Neither the potentiality of an appeal, In re Issa Corp., 142 B.R. 75, 77 (Bankr. S.D.N.Y. 1992), nor the filing of a bankruptcy petition alters the finality of the judgment and the termination of the agreement under state law. In re Jones, 118 B.R. 395, 397 (Bankr. D.S.C. 1989). Neither the agreement between Debtors and the Leasing Corporation nor the tractor came into the bankruptcy estate since Debtors' legal rights therein had been extinguished prepetition. 11 U.S.C. § 541(a). Absent a preference action under 11 U.S.C. § 547(b) or a subsequent state court appeal that returns the tractor to the bankruptcy estate under § 541(a)(3), the bankruptcy estate property consists only of Debtors' right to an appeal. Thus, Debtor may not at this time assume or reject the terminated agreement under § 365(d)(2). In re Gateway Investors, Ltd., 113 B.R. 564, 570 (Bankr. D.N.D. 1990).
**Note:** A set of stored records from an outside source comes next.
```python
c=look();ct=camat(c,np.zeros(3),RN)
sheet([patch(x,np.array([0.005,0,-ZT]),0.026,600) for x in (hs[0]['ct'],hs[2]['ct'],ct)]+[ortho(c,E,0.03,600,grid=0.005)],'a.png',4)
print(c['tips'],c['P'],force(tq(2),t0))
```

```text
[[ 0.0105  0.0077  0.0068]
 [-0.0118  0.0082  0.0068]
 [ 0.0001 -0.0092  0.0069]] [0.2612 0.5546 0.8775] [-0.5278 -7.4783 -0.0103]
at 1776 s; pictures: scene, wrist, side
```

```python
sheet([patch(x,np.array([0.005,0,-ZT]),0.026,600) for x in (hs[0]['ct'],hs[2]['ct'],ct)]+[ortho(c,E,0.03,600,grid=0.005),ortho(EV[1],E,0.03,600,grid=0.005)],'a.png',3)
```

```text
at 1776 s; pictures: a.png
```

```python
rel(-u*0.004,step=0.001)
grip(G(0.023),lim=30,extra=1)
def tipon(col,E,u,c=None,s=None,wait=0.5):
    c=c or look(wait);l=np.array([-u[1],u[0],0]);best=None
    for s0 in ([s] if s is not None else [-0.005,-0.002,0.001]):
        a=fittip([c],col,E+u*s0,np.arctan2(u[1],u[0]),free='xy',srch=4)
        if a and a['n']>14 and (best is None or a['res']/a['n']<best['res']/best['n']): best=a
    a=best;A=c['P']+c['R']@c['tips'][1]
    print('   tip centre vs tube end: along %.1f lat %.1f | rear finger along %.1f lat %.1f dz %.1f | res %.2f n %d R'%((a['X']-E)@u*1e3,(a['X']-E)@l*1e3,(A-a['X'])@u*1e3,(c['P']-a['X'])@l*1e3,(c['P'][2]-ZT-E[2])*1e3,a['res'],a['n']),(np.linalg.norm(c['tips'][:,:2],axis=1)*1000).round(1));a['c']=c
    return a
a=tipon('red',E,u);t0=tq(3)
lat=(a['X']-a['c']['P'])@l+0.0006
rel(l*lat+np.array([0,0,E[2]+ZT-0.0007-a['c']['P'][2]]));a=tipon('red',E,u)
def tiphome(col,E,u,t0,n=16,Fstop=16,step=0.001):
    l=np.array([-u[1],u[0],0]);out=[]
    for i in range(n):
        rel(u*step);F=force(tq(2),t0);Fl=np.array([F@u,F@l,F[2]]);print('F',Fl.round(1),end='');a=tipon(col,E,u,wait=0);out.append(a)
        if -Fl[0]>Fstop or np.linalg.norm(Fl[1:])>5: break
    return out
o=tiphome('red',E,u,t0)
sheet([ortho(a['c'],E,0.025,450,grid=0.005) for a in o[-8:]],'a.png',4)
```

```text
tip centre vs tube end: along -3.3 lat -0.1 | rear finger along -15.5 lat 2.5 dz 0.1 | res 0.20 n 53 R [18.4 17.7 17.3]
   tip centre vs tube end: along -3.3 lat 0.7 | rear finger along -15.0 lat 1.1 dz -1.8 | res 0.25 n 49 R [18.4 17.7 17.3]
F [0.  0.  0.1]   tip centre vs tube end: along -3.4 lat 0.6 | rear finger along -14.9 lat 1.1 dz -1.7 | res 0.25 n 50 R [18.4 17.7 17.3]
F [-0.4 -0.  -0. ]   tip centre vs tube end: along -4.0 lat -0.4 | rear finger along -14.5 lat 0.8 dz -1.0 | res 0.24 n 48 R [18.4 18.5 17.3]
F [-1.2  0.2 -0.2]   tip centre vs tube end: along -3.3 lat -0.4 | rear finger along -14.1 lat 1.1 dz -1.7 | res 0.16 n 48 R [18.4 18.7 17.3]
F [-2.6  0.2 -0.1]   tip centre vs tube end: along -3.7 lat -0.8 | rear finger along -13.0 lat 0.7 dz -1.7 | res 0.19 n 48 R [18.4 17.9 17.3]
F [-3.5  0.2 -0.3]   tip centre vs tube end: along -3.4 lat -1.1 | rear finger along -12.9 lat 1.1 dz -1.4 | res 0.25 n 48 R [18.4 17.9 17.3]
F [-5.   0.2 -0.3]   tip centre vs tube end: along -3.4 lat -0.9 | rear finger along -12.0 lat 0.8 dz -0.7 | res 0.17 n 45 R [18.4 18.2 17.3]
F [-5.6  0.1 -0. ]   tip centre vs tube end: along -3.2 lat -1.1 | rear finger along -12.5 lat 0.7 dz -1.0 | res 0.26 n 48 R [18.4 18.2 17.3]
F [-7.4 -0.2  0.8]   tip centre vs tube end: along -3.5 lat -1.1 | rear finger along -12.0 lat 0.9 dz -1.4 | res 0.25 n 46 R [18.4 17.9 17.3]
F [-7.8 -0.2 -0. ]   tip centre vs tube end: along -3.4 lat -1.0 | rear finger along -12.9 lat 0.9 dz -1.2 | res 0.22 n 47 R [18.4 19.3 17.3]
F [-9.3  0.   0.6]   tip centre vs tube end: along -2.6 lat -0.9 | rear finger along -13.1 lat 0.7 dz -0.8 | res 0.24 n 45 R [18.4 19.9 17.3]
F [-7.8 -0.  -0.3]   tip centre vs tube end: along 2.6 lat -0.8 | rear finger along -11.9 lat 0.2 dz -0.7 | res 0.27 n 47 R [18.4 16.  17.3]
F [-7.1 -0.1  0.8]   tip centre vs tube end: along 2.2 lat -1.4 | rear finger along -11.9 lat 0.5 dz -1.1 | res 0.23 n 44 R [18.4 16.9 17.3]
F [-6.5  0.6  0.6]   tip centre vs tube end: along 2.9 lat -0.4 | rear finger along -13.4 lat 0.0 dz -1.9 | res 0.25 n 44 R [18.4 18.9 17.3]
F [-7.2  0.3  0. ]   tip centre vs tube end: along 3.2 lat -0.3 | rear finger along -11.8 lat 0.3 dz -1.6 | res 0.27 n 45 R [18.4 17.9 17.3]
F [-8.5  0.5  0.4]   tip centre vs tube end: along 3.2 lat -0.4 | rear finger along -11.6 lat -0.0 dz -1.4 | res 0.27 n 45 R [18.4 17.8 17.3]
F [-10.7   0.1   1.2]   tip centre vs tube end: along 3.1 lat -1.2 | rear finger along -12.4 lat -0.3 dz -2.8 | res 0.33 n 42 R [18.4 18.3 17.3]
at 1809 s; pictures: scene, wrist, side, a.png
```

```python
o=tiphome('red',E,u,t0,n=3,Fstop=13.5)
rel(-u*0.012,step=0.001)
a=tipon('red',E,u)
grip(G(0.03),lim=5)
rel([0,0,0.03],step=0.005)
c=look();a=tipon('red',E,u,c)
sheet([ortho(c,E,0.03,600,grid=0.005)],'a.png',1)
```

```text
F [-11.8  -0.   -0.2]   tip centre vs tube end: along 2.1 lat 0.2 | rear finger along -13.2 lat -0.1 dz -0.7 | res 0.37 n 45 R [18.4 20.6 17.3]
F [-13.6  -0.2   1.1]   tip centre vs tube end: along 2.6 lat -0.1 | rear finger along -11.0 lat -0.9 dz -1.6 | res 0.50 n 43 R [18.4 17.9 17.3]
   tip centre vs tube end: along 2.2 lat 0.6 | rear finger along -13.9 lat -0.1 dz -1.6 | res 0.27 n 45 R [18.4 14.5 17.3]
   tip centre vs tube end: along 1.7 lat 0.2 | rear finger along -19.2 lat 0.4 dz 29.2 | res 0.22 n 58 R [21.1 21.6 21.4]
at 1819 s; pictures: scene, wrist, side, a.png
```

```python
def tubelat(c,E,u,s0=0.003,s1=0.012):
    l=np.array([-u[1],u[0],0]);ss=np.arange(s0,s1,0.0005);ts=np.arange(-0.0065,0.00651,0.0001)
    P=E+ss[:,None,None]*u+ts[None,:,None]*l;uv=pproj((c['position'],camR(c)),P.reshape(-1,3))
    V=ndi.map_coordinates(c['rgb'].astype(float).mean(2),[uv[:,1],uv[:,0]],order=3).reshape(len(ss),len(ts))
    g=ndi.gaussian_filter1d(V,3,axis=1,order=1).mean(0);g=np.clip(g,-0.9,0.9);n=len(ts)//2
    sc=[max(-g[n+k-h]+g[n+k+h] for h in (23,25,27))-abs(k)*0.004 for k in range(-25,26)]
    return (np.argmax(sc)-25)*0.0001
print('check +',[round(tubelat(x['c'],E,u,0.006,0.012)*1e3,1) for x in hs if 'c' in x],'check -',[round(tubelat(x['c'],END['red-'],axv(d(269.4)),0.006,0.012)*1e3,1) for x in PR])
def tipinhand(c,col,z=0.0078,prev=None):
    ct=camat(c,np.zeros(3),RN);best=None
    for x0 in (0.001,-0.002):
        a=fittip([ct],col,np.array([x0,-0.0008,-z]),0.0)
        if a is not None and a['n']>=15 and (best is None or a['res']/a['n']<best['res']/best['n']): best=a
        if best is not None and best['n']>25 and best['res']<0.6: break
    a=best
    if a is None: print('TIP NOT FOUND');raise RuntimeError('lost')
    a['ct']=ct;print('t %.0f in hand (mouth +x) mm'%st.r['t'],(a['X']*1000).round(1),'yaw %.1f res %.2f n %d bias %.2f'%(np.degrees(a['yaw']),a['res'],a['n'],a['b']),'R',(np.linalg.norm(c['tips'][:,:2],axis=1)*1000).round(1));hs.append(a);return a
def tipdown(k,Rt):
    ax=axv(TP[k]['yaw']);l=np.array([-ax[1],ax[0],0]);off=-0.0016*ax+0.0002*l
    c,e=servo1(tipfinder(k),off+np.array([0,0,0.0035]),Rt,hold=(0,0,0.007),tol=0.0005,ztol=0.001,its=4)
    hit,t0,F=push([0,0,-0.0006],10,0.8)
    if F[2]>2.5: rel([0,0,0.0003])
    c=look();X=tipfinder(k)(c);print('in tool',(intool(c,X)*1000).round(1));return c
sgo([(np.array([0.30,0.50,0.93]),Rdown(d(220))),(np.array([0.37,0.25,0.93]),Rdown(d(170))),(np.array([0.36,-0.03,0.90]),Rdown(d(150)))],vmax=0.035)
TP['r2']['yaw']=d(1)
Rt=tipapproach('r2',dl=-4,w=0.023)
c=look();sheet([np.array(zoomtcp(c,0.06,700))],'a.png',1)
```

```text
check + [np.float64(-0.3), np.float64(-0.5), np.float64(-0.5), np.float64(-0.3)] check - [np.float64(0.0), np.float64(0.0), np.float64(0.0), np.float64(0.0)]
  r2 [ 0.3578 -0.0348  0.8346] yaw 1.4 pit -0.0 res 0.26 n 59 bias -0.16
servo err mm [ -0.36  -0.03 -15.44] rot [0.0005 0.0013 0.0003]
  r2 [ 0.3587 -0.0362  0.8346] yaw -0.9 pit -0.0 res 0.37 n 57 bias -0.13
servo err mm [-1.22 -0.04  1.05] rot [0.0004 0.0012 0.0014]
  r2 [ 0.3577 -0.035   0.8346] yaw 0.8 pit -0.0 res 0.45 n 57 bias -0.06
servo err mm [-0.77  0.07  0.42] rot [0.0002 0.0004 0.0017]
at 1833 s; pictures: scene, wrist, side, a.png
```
The Leasing Corporation is now a judgment creditor entitled to possession of the tractor from Debtors and entitled to payment of $34,502.53 from Debtors less any sale proceeds from the tractor. The Leasing Corporation may seek relief from the stay to enforce the judgment or it may participate in Debtors' plan. The Bank's security interest, if any, in the tractor was not altered or diminished by the judgment. Only Debtors and the Leasing Corporation's agreement was transformed into a judgment.



In concluding that the agreement is no longer executory, the Court does not conclude that the agreement between Debtors and the Leasing Corporation was a true lease. The Court is only holding the agreement, whatever its nature, has been supplanted by the judgment.

This Court will not address whether the Leasing Corporation or the Bank has the superior interest in the subject tractor or its sale proceeds. Not only is the matter not properly before the Court as an adversary proceeding as required by F.R.Bankr.P. 7001(2) but the Court does not have jurisdiction under 28 U.S.C. § 157(b)(2) because the tractor is not estate property. Debtors' plan can recognize the contingent interests of the Bank and the Leasing Corporation in the tractor or its sale proceeds. In fact, Debtors already have so stipulated with the Bank. Further, the Code allows a confirmed plan to be modified to reflect distributions to a creditor outside of the plan. 11 U.S.C. § 1229(a)(3).

An order will be entered denying the Leasing Corporation's Motion to Approve Stipulation to Reject Unexpired Lease of John Deere Tractor Model 4250.

1. The Hon. Robert L. Timm, South Dakota Unified Judicial System, Third Judicial Circuit, presiding.